The earliest article in the virtual issue, “Black History, Oral History, and Genealogy” by Alex Haley (yes – that Alex Haley!) retraces his steps as he uncovered his family history, from fragmented oral histories, to international research, and which would eventually become the beloved book and multiple television series Roots. In the process, Haley makes a compelling case for the value of oral history, connecting it to his family’s oral memories. The article is especially timely with the reboot of Roots, and could be a useful teaching tool for oral historians hoping to demonstrate the power of oral history.


On the other end of the spectrum, the most recent article republished in the virtual issue “Shifting Questions: New Paradigms for Oral History in a Digital World” by Steve Cohen asks how the digital turn makes us reconsider fundamental questions about the form and presentation of oral history. Despite four decades separating these two articles, they both demonstrate the value of oral history – and the work it takes to do it well.

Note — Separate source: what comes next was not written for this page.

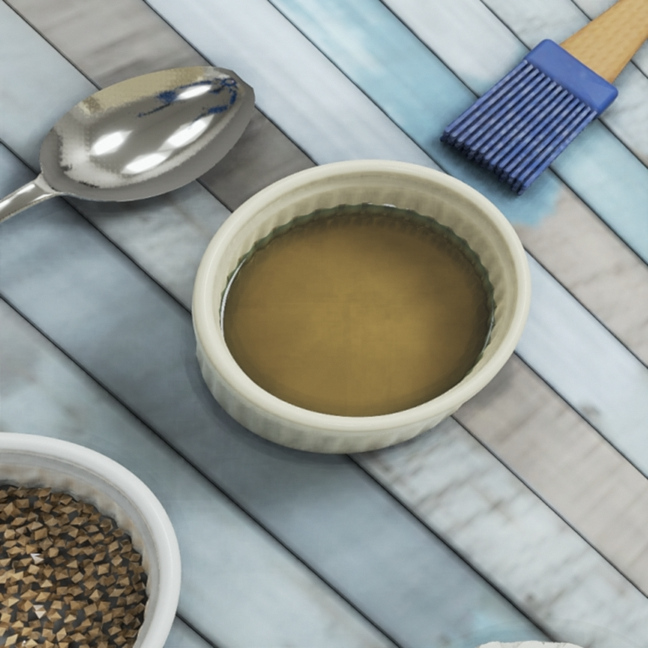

In addition to these authors, the issue includes work from Ron Grele, Michael Frisch, Charlie Morrissey, Gary Okihiro, Linda Shopes, Kathryn Anderson, Susan Armitage, Dana Jack, Judith Wittner, Alessandro Portelli, Valerie Yow, Daniel Kerr, Mark Feldstein, Jerrold Hirsch, Erin Jessee, and Siobhán McHugh.

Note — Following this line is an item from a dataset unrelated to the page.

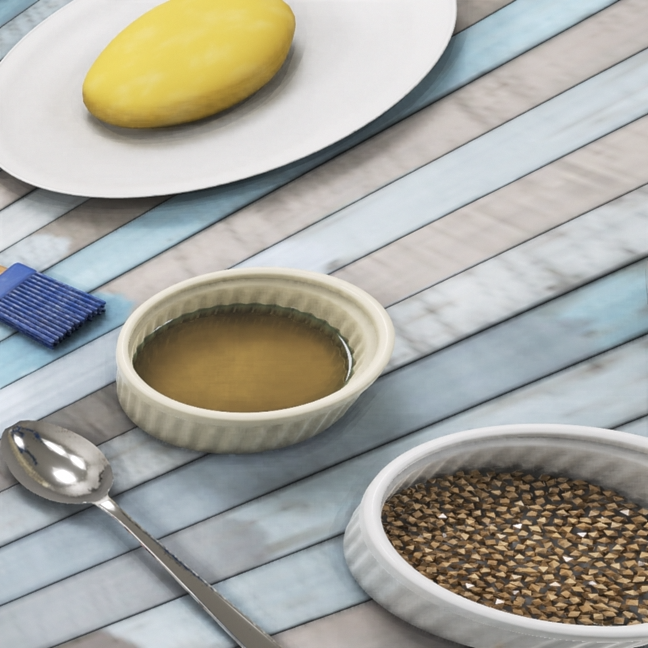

Putting together this special issue required months of soliciting suggestions, digging through back issues, and continually narrowing down a long list of articles until we felt confident that the 15 selections we made were some of the best reflections of the nature and value of oral history. In the process we were continually reminded just how much incredible content we’ve published over the years. Over the next few months we’ll be unlocking some of these articles, in addition to those selected for the virtual issue, so make sure to keep an eye on our TwitterFacebook, and Google+ pages every #ThrowbackThursday for greatest hits from over 40 years of the Oral History Review.

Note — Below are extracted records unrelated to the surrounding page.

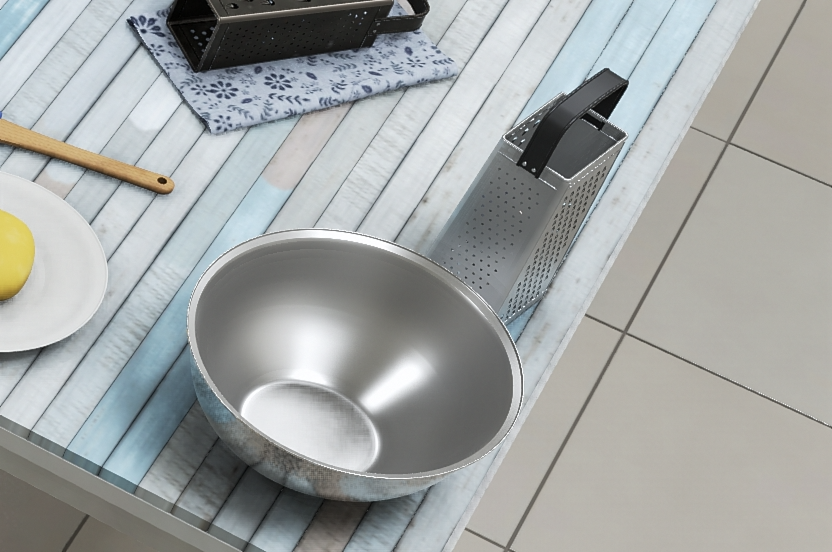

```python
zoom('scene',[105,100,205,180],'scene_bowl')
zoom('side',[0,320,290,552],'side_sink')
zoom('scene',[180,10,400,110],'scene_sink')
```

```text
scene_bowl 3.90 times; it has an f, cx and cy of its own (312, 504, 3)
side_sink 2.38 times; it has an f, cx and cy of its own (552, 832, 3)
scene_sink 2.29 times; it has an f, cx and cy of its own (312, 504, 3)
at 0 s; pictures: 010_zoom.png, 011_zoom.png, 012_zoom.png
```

Keep up to date with all of our exciting things happening in the oral history world by following us on TwitterFacebookTumblr, or Google+.


Note: the article “The Affective Power of Sound: Oral History on Radio” within the virtual issue contains audio files that work best in Internet Explorer. If the audio files appear as a link, you can access the files by right clicking on the audio links, saving them to your desktop, and playing them from there.


Featured image: Neon by nuzree, Public Domain via Pixabay.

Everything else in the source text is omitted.